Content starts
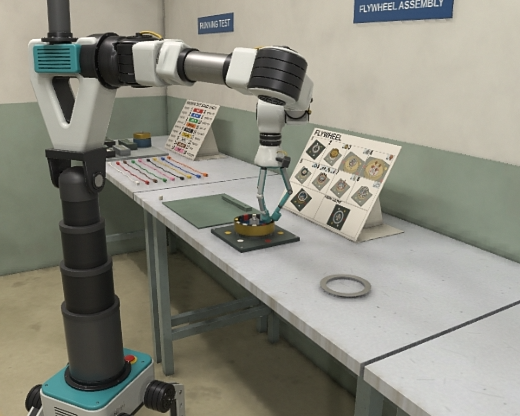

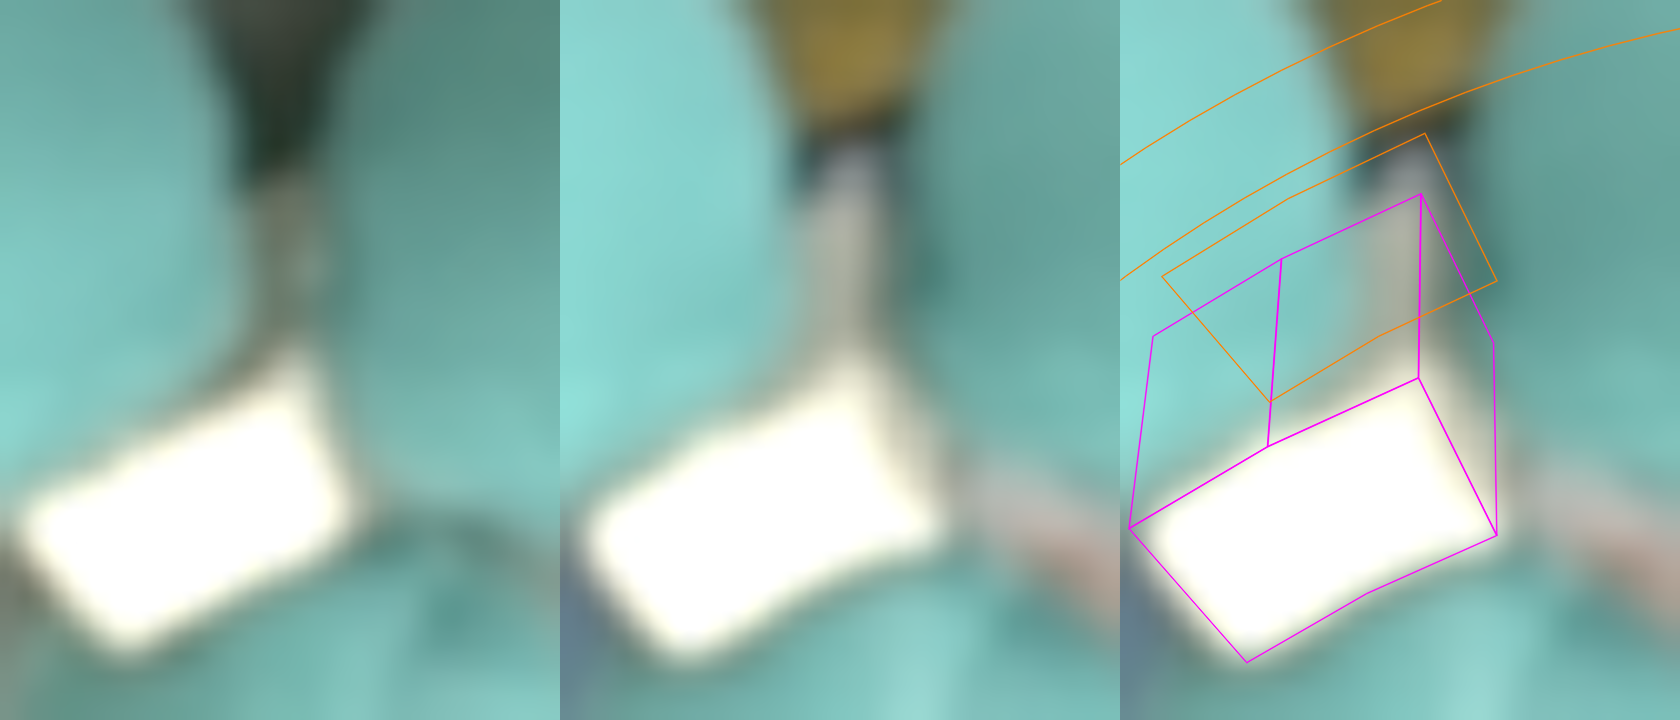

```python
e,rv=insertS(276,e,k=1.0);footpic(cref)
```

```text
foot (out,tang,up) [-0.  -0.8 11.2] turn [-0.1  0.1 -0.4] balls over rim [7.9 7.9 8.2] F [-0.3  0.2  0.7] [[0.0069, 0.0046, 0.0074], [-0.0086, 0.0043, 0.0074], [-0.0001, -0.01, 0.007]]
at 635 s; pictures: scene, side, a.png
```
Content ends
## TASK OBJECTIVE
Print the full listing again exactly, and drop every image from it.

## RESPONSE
```python
e,rv=insertS(276,e,k=1.0);footpic(cref)
```

```text
foot (out,tang,up) [-0.  -0.8 11.2] turn [-0.1  0.1 -0.4] balls over rim [7.9 7.9 8.2] F [-0.3  0.2  0.7] [[0.0069, 0.0046, 0.0074], [-0.0086, 0.0043, 0.0074], [-0.0001, -0.01, 0.007]]
at 635 s; pictures: scene, side, a.png
```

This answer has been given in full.